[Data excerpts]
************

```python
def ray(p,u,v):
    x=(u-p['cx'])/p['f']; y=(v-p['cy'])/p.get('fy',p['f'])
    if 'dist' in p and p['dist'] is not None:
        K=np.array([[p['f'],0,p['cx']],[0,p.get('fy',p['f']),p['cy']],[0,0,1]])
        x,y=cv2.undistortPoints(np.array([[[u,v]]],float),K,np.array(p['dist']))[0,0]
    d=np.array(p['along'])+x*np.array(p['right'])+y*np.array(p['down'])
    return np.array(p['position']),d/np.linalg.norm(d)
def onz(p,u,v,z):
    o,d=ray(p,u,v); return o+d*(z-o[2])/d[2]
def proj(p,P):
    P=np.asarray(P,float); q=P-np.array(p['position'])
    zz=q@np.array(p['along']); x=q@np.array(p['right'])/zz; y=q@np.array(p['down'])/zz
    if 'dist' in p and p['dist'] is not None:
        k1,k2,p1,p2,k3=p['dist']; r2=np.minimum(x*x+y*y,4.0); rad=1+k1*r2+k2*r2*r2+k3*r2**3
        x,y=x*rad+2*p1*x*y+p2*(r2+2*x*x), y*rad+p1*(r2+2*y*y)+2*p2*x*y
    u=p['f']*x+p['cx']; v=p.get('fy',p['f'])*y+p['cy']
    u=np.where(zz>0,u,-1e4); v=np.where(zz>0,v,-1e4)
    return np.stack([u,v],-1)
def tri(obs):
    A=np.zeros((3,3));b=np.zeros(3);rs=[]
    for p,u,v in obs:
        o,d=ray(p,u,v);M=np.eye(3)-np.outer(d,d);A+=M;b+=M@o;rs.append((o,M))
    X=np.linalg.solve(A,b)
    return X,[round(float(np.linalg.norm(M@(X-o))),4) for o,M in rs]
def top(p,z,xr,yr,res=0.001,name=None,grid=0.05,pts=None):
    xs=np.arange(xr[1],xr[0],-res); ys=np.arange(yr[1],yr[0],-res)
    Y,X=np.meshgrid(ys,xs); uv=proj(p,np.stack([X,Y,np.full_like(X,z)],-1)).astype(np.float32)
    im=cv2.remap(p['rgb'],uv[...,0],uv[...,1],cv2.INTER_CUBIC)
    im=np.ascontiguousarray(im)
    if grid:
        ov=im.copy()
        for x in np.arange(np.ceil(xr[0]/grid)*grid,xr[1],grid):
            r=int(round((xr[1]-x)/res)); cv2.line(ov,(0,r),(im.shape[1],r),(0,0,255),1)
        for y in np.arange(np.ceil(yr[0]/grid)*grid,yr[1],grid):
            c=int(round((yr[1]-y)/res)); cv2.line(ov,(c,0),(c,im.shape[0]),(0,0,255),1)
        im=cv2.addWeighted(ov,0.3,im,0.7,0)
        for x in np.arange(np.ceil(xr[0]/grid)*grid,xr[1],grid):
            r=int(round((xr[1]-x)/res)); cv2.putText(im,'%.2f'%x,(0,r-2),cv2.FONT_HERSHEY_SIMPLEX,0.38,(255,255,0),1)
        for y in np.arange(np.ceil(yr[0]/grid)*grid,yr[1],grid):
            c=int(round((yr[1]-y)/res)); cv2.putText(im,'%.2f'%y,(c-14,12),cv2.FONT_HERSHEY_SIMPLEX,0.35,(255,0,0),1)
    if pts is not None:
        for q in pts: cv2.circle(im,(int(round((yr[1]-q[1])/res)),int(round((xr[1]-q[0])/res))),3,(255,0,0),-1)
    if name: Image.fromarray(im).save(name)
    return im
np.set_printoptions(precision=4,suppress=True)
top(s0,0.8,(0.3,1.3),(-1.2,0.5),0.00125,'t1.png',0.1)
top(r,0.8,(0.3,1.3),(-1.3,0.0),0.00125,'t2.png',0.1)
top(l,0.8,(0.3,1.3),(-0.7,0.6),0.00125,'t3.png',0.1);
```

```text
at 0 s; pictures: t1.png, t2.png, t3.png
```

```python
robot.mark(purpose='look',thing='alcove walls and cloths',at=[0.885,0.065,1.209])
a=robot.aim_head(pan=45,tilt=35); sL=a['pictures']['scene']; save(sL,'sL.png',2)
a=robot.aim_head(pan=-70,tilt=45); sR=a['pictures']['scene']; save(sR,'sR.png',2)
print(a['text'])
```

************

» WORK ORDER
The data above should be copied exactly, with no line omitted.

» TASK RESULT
```python
def ray(p,u,v):
    x=(u-p['cx'])/p['f']; y=(v-p['cy'])/p.get('fy',p['f'])
    if 'dist' in p and p['dist'] is not None:
        K=np.array([[p['f'],0,p['cx']],[0,p.get('fy',p['f']),p['cy']],[0,0,1]])
        x,y=cv2.undistortPoints(np.array([[[u,v]]],float),K,np.array(p['dist']))[0,0]
    d=np.array(p['along'])+x*np.array(p['right'])+y*np.array(p['down'])
    return np.array(p['position']),d/np.linalg.norm(d)
def onz(p,u,v,z):
    o,d=ray(p,u,v); return o+d*(z-o[2])/d[2]
def proj(p,P):
    P=np.asarray(P,float); q=P-np.array(p['position'])
    zz=q@np.array(p['along']); x=q@np.array(p['right'])/zz; y=q@np.array(p['down'])/zz
    if 'dist' in p and p['dist'] is not None:
        k1,k2,p1,p2,k3=p['dist']; r2=np.minimum(x*x+y*y,4.0); rad=1+k1*r2+k2*r2*r2+k3*r2**3
        x,y=x*rad+2*p1*x*y+p2*(r2+2*x*x), y*rad+p1*(r2+2*y*y)+2*p2*x*y
    u=p['f']*x+p['cx']; v=p.get('fy',p['f'])*y+p['cy']
    u=np.where(zz>0,u,-1e4); v=np.where(zz>0,v,-1e4)
    return np.stack([u,v],-1)
def tri(obs):
    A=np.zeros((3,3));b=np.zeros(3);rs=[]
    for p,u,v in obs:
        o,d=ray(p,u,v);M=np.eye(3)-np.outer(d,d);A+=M;b+=M@o;rs.append((o,M))
    X=np.linalg.solve(A,b)
    return X,[round(float(np.linalg.norm(M@(X-o))),4) for o,M in rs]
def top(p,z,xr,yr,res=0.001,name=None,grid=0.05,pts=None):
    xs=np.arange(xr[1],xr[0],-res); ys=np.arange(yr[1],yr[0],-res)
    Y,X=np.meshgrid(ys,xs); uv=proj(p,np.stack([X,Y,np.full_like(X,z)],-1)).astype(np.float32)
    im=cv2.remap(p['rgb'],uv[...,0],uv[...,1],cv2.INTER_CUBIC)
    im=np.ascontiguousarray(im)
    if grid:
        ov=im.copy()
        for x in np.arange(np.ceil(xr[0]/grid)*grid,xr[1],grid):
            r=int(round((xr[1]-x)/res)); cv2.line(ov,(0,r),(im.shape[1],r),(0,0,255),1)
        for y in np.arange(np.ceil(yr[0]/grid)*grid,yr[1],grid):
            c=int(round((yr[1]-y)/res)); cv2.line(ov,(c,0),(c,im.shape[0]),(0,0,255),1)
        im=cv2.addWeighted(ov,0.3,im,0.7,0)
        for x in np.arange(np.ceil(xr[0]/grid)*grid,xr[1],grid):
            r=int(round((xr[1]-x)/res)); cv2.putText(im,'%.2f'%x,(0,r-2),cv2.FONT_HERSHEY_SIMPLEX,0.38,(255,255,0),1)
        for y in np.arange(np.ceil(yr[0]/grid)*grid,yr[1],grid):
            c=int(round((yr[1]-y)/res)); cv2.putText(im,'%.2f'%y,(c-14,12),cv2.FONT_HERSHEY_SIMPLEX,0.35,(255,0,0),1)
    if pts is not None:
        for q in pts: cv2.circle(im,(int(round((yr[1]-q[1])/res)),int(round((xr[1]-q[0])/res))),3,(255,0,0),-1)
    if name: Image.fromarray(im).save(name)
    return im
np.set_printoptions(precision=4,suppress=True)
top(s0,0.8,(0.3,1.3),(-1.2,0.5),0.00125,'t1.png',0.1)
top(r,0.8,(0.3,1.3),(-1.3,0.0),0.00125,'t2.png',0.1)
top(l,0.8,(0.3,1.3),(-0.7,0.6),0.00125,'t3.png',0.1);
```

```text
at 0 s; pictures: t1.png, t2.png, t3.png
```

```python
robot.mark(purpose='look',thing='alcove walls and cloths',at=[0.885,0.065,1.209])
a=robot.aim_head(pan=45,tilt=35); sL=a['pictures']['scene']; save(sL,'sL.png',2)
a=robot.aim_head(pan=-70,tilt=45); sR=a['pictures']['scene']; save(sR,'sR.png',2)
print(a['text'])
```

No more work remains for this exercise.